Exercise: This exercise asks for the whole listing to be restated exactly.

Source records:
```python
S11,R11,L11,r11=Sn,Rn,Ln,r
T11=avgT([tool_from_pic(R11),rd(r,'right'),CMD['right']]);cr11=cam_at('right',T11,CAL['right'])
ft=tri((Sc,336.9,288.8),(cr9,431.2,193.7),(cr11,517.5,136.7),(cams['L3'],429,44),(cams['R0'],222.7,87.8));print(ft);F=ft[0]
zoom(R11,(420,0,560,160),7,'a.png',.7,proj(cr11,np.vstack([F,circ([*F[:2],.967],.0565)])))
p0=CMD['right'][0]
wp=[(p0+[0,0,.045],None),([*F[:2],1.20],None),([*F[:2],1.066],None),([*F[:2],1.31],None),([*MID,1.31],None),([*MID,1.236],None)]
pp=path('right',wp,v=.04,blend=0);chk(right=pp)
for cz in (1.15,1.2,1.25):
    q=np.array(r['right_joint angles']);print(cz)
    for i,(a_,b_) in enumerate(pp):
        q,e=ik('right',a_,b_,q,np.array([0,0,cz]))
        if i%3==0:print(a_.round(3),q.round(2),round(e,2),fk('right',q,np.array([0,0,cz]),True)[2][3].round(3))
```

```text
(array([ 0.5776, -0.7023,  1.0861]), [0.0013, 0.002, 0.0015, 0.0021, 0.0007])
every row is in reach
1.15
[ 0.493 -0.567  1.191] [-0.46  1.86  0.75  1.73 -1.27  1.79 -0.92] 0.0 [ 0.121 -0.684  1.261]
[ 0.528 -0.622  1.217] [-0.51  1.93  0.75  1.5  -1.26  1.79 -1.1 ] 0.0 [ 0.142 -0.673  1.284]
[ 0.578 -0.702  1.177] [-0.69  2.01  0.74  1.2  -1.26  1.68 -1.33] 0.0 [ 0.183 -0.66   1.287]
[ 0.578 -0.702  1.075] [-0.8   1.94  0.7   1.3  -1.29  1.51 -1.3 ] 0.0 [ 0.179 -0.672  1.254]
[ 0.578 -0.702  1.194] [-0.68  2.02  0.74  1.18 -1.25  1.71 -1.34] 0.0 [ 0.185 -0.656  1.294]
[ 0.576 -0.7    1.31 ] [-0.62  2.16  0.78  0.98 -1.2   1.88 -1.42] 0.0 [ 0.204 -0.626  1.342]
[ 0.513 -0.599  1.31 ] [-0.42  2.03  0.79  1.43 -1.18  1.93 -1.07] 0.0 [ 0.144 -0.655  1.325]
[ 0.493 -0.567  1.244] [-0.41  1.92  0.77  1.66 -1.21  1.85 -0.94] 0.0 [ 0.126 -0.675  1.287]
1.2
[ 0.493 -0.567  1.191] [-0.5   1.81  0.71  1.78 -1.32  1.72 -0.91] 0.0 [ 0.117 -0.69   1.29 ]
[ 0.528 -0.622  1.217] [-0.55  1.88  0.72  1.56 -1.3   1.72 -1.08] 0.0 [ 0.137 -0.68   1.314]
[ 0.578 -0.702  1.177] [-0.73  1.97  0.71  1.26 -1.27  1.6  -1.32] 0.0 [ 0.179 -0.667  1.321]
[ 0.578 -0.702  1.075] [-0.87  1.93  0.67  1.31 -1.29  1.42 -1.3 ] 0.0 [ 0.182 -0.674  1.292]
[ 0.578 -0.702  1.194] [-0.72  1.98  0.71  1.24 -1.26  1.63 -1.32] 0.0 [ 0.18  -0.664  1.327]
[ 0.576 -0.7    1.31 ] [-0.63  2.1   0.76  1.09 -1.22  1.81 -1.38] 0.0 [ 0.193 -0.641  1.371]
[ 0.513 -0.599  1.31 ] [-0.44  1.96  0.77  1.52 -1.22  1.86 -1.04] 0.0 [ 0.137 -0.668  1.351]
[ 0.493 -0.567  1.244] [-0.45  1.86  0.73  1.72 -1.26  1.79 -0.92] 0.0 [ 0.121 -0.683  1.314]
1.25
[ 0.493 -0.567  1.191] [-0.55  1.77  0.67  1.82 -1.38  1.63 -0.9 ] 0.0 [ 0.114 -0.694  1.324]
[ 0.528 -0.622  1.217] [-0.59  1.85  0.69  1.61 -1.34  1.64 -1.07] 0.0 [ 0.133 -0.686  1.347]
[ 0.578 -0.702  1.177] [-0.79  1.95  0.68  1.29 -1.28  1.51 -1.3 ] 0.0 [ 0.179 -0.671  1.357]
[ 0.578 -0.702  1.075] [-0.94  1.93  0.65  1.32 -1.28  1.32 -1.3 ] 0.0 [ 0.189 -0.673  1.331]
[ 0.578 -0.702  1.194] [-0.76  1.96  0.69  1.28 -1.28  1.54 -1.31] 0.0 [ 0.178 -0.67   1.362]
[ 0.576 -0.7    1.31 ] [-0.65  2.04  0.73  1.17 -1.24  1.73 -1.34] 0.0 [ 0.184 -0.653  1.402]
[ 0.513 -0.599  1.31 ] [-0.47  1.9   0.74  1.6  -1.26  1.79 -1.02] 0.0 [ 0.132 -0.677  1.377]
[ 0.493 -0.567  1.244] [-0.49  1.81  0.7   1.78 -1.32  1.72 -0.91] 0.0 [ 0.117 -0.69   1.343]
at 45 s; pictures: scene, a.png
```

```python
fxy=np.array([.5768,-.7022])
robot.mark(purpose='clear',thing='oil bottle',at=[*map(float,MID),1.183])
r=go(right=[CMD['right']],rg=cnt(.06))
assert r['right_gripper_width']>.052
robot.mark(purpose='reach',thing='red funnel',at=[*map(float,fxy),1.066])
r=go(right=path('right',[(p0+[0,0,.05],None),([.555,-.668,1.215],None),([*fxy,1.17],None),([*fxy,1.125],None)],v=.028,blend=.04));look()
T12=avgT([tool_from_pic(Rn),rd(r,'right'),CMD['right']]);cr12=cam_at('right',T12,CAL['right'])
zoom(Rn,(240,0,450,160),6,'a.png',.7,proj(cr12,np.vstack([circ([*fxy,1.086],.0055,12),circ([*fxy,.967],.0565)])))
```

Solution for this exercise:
```python
S11,R11,L11,r11=Sn,Rn,Ln,r
T11=avgT([tool_from_pic(R11),rd(r,'right'),CMD['right']]);cr11=cam_at('right',T11,CAL['right'])
ft=tri((Sc,336.9,288.8),(cr9,431.2,193.7),(cr11,517.5,136.7),(cams['L3'],429,44),(cams['R0'],222.7,87.8));print(ft);F=ft[0]
zoom(R11,(420,0,560,160),7,'a.png',.7,proj(cr11,np.vstack([F,circ([*F[:2],.967],.0565)])))
p0=CMD['right'][0]
wp=[(p0+[0,0,.045],None),([*F[:2],1.20],None),([*F[:2],1.066],None),([*F[:2],1.31],None),([*MID,1.31],None),([*MID,1.236],None)]
pp=path('right',wp,v=.04,blend=0);chk(right=pp)
for cz in (1.15,1.2,1.25):
    q=np.array(r['right_joint angles']);print(cz)
    for i,(a_,b_) in enumerate(pp):
        q,e=ik('right',a_,b_,q,np.array([0,0,cz]))
        if i%3==0:print(a_.round(3),q.round(2),round(e,2),fk('right',q,np.array([0,0,cz]),True)[2][3].round(3))
```

```text
(array([ 0.5776, -0.7023,  1.0861]), [0.0013, 0.002, 0.0015, 0.0021, 0.0007])
every row is in reach
1.15
[ 0.493 -0.567  1.191] [-0.46  1.86  0.75  1.73 -1.27  1.79 -0.92] 0.0 [ 0.121 -0.684  1.261]
[ 0.528 -0.622  1.217] [-0.51  1.93  0.75  1.5  -1.26  1.79 -1.1 ] 0.0 [ 0.142 -0.673  1.284]
[ 0.578 -0.702  1.177] [-0.69  2.01  0.74  1.2  -1.26  1.68 -1.33] 0.0 [ 0.183 -0.66   1.287]
[ 0.578 -0.702  1.075] [-0.8   1.94  0.7   1.3  -1.29  1.51 -1.3 ] 0.0 [ 0.179 -0.672  1.254]
[ 0.578 -0.702  1.194] [-0.68  2.02  0.74  1.18 -1.25  1.71 -1.34] 0.0 [ 0.185 -0.656  1.294]
[ 0.576 -0.7    1.31 ] [-0.62  2.16  0.78  0.98 -1.2   1.88 -1.42] 0.0 [ 0.204 -0.626  1.342]
[ 0.513 -0.599  1.31 ] [-0.42  2.03  0.79  1.43 -1.18  1.93 -1.07] 0.0 [ 0.144 -0.655  1.325]
[ 0.493 -0.567  1.244] [-0.41  1.92  0.77  1.66 -1.21  1.85 -0.94] 0.0 [ 0.126 -0.675  1.287]
1.2
[ 0.493 -0.567  1.191] [-0.5   1.81  0.71  1.78 -1.32  1.72 -0.91] 0.0 [ 0.117 -0.69   1.29 ]
[ 0.528 -0.622  1.217] [-0.55  1.88  0.72  1.56 -1.3   1.72 -1.08] 0.0 [ 0.137 -0.68   1.314]
[ 0.578 -0.702  1.177] [-0.73  1.97  0.71  1.26 -1.27  1.6  -1.32] 0.0 [ 0.179 -0.667  1.321]
[ 0.578 -0.702  1.075] [-0.87  1.93  0.67  1.31 -1.29  1.42 -1.3 ] 0.0 [ 0.182 -0.674  1.292]
[ 0.578 -0.702  1.194] [-0.72  1.98  0.71  1.24 -1.26  1.63 -1.32] 0.0 [ 0.18  -0.664  1.327]
[ 0.576 -0.7    1.31 ] [-0.63  2.1   0.76  1.09 -1.22  1.81 -1.38] 0.0 [ 0.193 -0.641  1.371]
[ 0.513 -0.599  1.31 ] [-0.44  1.96  0.77  1.52 -1.22  1.86 -1.04] 0.0 [ 0.137 -0.668  1.351]
[ 0.493 -0.567  1.244] [-0.45  1.86  0.73  1.72 -1.26  1.79 -0.92] 0.0 [ 0.121 -0.683  1.314]
1.25
[ 0.493 -0.567  1.191] [-0.55  1.77  0.67  1.82 -1.38  1.63 -0.9 ] 0.0 [ 0.114 -0.694  1.324]
[ 0.528 -0.622  1.217] [-0.59  1.85  0.69  1.61 -1.34  1.64 -1.07] 0.0 [ 0.133 -0.686  1.347]
[ 0.578 -0.702  1.177] [-0.79  1.95  0.68  1.29 -1.28  1.51 -1.3 ] 0.0 [ 0.179 -0.671  1.357]
[ 0.578 -0.702  1.075] [-0.94  1.93  0.65  1.32 -1.28  1.32 -1.3 ] 0.0 [ 0.189 -0.673  1.331]
[ 0.578 -0.702  1.194] [-0.76  1.96  0.69  1.28 -1.28  1.54 -1.31] 0.0 [ 0.178 -0.67   1.362]
[ 0.576 -0.7    1.31 ] [-0.65  2.04  0.73  1.17 -1.24  1.73 -1.34] 0.0 [ 0.184 -0.653  1.402]
[ 0.513 -0.599  1.31 ] [-0.47  1.9   0.74  1.6  -1.26  1.79 -1.02] 0.0 [ 0.132 -0.677  1.377]
[ 0.493 -0.567  1.244] [-0.49  1.81  0.7   1.78 -1.32  1.72 -0.91] 0.0 [ 0.117 -0.69   1.343]
at 45 s; pictures: scene, a.png
```

```python
fxy=np.array([.5768,-.7022])
robot.mark(purpose='clear',thing='oil bottle',at=[*map(float,MID),1.183])
r=go(right=[CMD['right']],rg=cnt(.06))
assert r['right_gripper_width']>.052
robot.mark(purpose='reach',thing='red funnel',at=[*map(float,fxy),1.066])
r=go(right=path('right',[(p0+[0,0,.05],None),([.555,-.668,1.215],None),([*fxy,1.17],None),([*fxy,1.125],None)],v=.028,blend=.04));look()
T12=avgT([tool_from_pic(Rn),rd(r,'right'),CMD['right']]);cr12=cam_at('right',T12,CAL['right'])
zoom(Rn,(240,0,450,160),6,'a.png',.7,proj(cr12,np.vstack([circ([*fxy,1.086],.0055,12),circ([*fxy,.967],.0565)])))
```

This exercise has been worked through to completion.